Egegik first appeared on the 1880 U.S. Census as the unincorporated Inuit village of Igagik. It appeared again under that name in 1890 and 1900. It returned again in 1920 as Egegik.

Historical population
| Census | Pop. | Note | %± |
| 1880 | 120 |  | — |
| 1890 | 60 |  | −50.0% |
| 1900 | 203 |  | 238.3% |
| 1920 | 83 |  | — |
| 1930 | 86 |  | 3.6% |
| 1940 | 125 |  | 45.3% |
| 1950 | 119 |  | −4.8% |
| 1960 | 150 |  | 26.1% |
| 1970 | 148 |  | −1.3% |
| 1980 | 75 |  | −49.3% |
| 1990 | 122 |  | 62.7% |
| 2000 | 116 |  | −4.9% |
| 2010 | 109 |  | −6.0% |
| 2020 | 39 |  | −64.2% |
U.S. Decennial Census

===2020 census===

As of the 2020 census, Egegik had a population of 39. The median age was 43.5 years. 15.4% of residents were under the age of 18 and 15.4% of residents were 65 years of age or older. For every 100 females there were 105.3 males, and for every 100 females age 18 and over there were 106.2 males age 18 and over.

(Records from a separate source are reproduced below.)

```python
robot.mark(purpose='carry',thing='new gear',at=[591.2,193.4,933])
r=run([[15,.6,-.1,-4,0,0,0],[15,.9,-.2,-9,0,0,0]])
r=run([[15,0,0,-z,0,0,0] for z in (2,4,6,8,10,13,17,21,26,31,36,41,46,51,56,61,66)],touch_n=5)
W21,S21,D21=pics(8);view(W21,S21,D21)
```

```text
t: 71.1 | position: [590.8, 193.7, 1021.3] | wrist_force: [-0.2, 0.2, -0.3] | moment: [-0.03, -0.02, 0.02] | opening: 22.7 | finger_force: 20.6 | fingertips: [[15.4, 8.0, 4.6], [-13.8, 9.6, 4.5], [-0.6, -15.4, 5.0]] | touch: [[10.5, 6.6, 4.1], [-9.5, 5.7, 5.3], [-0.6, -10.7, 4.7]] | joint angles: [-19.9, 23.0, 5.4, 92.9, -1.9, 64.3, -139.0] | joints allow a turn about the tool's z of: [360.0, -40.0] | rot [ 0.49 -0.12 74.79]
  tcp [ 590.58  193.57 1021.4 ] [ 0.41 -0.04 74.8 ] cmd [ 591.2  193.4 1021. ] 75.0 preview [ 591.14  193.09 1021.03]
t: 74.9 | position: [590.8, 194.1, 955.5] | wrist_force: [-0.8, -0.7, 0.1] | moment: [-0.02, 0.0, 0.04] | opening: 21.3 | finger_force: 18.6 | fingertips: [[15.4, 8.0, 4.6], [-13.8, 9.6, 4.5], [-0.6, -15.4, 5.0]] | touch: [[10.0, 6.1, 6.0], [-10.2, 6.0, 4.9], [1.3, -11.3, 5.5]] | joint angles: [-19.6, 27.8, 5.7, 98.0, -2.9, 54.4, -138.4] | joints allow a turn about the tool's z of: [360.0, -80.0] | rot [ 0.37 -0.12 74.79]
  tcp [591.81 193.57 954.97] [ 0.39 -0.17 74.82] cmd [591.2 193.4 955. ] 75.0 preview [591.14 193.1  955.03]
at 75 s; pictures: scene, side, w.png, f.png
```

0.0% of residents lived in urban areas, while 100.0% lived in rural areas.

There were 24 households in Egegik, of which 25.0% had children under the age of 18 living in them. Of all households, 33.3% were married-couple households, 29.2% were households with a male householder and no spouse or partner present, and 16.7% were households with a female householder and no spouse or partner present. About 25.0% of all households were made up of individuals and 8.3% had someone living alone who was 65 years of age or older.

There were 243 housing units, of which 90.1% were vacant. The homeowner vacancy rate was 0.0% and the rental vacancy rate was 0.0%.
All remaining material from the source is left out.